Bruce Charlton has an interesting post up on the “What can I get away with?” approach to reading scripture.

When Liberal ‘Christians’ interpret the Bible for guidance concerning modern sexual doctrine, and this criticism includes some of the most learned and eminent among modern scholars, they approach it looking for ‘legal loopholes’ which could be argued to allow what secular Left want to do anyway.

This applies to the two major recent issues that have riven the major denominations of ordination of women as priestesses within Christian Churches, and the extension of the post-sixties sexual revolution within Christianity.
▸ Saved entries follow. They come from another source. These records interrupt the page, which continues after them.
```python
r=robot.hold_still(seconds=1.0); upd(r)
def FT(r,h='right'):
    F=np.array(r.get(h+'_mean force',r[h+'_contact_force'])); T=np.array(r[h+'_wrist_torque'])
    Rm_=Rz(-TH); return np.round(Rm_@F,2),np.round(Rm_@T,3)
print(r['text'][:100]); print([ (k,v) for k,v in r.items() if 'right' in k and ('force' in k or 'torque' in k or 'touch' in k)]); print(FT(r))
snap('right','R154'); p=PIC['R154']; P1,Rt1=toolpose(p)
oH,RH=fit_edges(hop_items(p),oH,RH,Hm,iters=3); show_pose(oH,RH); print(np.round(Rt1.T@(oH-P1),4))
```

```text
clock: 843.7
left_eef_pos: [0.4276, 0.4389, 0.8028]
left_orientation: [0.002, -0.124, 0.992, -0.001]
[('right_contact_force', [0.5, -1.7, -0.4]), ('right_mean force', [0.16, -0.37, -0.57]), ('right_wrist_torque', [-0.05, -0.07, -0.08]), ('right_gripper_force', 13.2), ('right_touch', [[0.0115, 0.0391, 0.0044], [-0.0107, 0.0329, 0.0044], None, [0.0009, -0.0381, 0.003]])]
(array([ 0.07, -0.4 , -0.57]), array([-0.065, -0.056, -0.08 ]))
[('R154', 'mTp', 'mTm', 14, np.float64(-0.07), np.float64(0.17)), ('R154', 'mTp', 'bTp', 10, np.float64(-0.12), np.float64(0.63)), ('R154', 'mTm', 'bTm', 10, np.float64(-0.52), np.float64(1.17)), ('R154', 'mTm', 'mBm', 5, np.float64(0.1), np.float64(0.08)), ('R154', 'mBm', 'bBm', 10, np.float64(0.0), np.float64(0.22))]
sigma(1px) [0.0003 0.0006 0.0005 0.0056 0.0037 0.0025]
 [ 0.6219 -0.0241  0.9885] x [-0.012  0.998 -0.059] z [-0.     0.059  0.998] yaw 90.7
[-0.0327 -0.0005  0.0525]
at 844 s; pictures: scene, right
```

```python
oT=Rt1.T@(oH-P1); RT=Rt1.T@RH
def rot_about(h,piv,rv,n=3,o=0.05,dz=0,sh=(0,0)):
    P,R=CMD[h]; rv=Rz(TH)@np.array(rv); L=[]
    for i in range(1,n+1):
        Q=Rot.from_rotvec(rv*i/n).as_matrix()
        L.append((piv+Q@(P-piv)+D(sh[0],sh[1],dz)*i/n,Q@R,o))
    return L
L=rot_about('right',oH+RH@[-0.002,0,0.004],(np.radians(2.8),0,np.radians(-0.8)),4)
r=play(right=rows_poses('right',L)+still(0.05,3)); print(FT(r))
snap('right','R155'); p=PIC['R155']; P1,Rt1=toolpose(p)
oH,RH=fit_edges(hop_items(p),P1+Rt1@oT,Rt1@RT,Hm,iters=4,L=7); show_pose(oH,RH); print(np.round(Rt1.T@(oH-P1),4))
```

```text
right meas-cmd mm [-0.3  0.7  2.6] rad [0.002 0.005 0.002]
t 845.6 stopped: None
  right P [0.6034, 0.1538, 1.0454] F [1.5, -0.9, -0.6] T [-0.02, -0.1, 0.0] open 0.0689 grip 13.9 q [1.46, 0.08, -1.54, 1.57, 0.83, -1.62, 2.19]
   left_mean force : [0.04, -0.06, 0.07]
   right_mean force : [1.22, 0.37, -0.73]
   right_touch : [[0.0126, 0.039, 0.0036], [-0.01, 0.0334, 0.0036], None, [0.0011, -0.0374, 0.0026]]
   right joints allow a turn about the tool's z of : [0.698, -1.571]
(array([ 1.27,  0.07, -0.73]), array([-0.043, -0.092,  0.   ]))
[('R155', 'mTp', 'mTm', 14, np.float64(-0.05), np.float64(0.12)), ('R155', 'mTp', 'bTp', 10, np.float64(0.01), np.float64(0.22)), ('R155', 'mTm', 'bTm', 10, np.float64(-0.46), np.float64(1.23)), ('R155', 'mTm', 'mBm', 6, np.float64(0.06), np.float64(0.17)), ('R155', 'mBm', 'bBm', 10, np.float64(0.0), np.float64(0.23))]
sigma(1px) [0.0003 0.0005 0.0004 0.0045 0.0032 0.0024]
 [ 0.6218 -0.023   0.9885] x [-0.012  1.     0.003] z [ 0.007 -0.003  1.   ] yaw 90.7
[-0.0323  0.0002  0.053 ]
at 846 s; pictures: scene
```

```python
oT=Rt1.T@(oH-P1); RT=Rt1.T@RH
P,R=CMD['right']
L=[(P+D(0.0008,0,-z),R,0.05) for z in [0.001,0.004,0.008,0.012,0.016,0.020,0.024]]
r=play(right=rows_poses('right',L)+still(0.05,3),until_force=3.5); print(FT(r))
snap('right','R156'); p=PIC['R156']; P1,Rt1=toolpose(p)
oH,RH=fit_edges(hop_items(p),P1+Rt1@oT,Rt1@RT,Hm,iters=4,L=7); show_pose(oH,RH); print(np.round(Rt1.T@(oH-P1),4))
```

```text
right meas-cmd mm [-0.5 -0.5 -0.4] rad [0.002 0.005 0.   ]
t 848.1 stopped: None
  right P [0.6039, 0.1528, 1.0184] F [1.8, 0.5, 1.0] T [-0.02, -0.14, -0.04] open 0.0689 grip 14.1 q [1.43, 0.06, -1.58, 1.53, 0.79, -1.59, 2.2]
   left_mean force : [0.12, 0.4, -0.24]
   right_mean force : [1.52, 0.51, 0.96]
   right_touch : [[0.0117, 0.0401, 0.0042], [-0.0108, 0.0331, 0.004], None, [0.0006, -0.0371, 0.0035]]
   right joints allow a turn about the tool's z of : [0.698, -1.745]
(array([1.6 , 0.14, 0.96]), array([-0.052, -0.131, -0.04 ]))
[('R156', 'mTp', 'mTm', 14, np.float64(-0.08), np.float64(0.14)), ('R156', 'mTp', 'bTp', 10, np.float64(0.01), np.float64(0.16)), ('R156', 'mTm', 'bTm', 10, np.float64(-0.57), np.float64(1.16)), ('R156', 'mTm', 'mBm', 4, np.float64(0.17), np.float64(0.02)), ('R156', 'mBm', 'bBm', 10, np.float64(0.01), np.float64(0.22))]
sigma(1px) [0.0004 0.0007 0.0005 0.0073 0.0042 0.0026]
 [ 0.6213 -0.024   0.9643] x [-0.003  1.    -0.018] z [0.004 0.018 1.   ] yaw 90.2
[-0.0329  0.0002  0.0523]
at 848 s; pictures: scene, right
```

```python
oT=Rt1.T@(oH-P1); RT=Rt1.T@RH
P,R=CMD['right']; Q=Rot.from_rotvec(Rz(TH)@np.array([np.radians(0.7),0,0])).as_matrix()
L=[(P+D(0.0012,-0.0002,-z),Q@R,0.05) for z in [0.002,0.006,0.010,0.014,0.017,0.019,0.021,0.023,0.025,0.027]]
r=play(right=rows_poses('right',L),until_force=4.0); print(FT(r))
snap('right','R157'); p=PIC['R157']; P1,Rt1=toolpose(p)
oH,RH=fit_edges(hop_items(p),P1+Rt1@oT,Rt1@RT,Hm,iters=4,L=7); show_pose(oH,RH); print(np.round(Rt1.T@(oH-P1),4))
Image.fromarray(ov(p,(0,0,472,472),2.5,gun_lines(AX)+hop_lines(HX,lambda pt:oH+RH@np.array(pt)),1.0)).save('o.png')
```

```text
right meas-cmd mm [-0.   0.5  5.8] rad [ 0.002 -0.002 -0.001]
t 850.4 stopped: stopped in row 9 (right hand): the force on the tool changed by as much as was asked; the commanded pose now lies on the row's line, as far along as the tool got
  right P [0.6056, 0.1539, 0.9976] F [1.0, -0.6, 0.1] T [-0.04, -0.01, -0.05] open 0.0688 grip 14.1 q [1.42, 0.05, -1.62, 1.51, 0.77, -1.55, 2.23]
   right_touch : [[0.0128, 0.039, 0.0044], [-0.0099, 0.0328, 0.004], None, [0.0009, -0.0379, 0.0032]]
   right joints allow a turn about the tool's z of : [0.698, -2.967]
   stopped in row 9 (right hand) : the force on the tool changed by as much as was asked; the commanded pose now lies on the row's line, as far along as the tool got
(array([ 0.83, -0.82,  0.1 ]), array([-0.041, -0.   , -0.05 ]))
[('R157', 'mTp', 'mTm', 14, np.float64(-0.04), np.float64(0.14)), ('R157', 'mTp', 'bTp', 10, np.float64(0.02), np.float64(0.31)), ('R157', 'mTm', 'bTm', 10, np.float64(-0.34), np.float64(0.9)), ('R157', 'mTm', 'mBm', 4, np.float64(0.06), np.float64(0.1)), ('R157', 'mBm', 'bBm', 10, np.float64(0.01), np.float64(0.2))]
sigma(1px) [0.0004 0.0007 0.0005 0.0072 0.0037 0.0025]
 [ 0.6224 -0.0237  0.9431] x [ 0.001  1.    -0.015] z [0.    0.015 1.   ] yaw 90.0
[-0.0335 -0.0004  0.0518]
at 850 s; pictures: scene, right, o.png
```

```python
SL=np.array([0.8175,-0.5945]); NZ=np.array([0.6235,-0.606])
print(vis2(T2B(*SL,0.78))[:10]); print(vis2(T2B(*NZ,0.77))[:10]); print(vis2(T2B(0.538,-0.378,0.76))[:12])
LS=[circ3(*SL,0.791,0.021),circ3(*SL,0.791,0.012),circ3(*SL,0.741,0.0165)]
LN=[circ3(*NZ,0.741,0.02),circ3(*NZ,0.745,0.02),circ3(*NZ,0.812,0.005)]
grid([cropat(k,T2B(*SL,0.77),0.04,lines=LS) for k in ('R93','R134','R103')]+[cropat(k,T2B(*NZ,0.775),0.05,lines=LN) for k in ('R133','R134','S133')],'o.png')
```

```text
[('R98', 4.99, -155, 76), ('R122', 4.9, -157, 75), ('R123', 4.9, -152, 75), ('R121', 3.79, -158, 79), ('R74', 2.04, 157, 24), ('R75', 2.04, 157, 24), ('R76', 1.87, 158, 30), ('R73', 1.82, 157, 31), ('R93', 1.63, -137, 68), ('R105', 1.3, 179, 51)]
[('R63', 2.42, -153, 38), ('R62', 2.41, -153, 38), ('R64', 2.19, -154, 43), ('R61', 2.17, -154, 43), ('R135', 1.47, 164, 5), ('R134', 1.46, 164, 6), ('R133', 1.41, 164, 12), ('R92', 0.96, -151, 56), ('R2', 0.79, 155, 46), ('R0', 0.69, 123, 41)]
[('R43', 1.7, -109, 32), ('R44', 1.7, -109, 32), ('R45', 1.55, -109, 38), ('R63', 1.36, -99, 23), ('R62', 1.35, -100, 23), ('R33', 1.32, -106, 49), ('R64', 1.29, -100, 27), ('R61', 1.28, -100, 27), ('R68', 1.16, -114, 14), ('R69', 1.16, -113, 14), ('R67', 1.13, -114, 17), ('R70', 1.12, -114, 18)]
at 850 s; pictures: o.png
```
Scripture is not the Code of Federal Regulations.  Christ is not God’s Undersecretary for Morals and Feeling Good About Yourself.  He is the Way.

One of the great parables that the modern prophets teach is the parable of the stage coach drivers.  Anyone who has years listening to Conference under their belt has heard it many times.  A man is hiring stage coach drivers and wants to know how close they can get to the edge on mountainside roads.  One applicant boasts ‘two feet, easy,’ the next one ‘two inches,’ then ‘right on the edge’ and even ‘half the wheel sticking over the edge, no problem, man.’  But the one who gets the job is the one who frowns and says he doesn’t know, because he always tries to avoid the edge.  The point is that the purpose of a stagecoach isn’t to get close to (or, alternately, stay far from) the edge.  The point is getting to the destination.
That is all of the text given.